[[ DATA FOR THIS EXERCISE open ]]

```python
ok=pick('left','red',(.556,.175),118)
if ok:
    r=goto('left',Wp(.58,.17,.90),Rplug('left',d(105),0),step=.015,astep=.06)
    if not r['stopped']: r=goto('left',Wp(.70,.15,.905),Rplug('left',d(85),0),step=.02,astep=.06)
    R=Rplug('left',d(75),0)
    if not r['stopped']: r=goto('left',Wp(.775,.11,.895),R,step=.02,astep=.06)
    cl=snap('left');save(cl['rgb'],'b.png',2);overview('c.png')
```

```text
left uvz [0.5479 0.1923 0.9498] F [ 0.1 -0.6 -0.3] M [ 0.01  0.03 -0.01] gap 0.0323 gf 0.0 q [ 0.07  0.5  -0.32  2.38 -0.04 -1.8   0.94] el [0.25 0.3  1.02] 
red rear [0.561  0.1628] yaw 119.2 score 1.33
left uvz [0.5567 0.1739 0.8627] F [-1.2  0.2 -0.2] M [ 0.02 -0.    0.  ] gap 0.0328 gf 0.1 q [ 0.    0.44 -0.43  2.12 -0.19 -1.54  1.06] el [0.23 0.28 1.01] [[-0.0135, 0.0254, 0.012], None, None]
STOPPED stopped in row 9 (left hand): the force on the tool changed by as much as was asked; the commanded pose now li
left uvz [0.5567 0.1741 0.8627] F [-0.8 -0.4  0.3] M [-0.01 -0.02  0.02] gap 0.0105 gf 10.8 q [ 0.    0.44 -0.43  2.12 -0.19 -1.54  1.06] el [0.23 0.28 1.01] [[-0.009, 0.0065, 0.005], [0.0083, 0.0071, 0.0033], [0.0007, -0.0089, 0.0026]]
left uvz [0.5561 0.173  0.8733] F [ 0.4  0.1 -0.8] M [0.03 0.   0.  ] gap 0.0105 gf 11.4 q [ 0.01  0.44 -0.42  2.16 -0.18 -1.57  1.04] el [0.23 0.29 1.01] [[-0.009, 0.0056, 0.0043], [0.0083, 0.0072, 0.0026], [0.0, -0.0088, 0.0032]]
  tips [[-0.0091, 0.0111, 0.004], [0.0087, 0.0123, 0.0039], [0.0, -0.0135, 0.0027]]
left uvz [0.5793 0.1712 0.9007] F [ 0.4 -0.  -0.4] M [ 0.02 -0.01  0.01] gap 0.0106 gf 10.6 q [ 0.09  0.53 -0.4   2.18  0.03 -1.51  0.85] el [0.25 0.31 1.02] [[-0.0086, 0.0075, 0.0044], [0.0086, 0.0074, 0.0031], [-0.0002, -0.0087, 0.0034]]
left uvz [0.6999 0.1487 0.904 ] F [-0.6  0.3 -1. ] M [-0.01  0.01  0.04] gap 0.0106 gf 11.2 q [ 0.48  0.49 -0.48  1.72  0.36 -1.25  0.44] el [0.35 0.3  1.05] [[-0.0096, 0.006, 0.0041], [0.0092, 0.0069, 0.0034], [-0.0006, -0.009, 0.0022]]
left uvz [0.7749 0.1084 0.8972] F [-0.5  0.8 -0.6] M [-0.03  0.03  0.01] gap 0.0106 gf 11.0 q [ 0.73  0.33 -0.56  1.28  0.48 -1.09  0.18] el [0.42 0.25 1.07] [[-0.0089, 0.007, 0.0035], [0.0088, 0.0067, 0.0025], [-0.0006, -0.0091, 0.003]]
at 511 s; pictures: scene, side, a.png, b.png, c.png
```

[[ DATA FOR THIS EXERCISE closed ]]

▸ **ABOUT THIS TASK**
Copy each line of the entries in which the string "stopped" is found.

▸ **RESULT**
    if not r['stopped']: r=goto('left',Wp(.70,.15,.905),Rplug('left',d(85),0),step=.02,astep=.06)
    if not r['stopped']: r=goto('left',Wp(.775,.11,.895),R,step=.02,astep=.06)
STOPPED stopped in row 9 (left hand): the force on the tool changed by as much as was asked; the commanded pose now li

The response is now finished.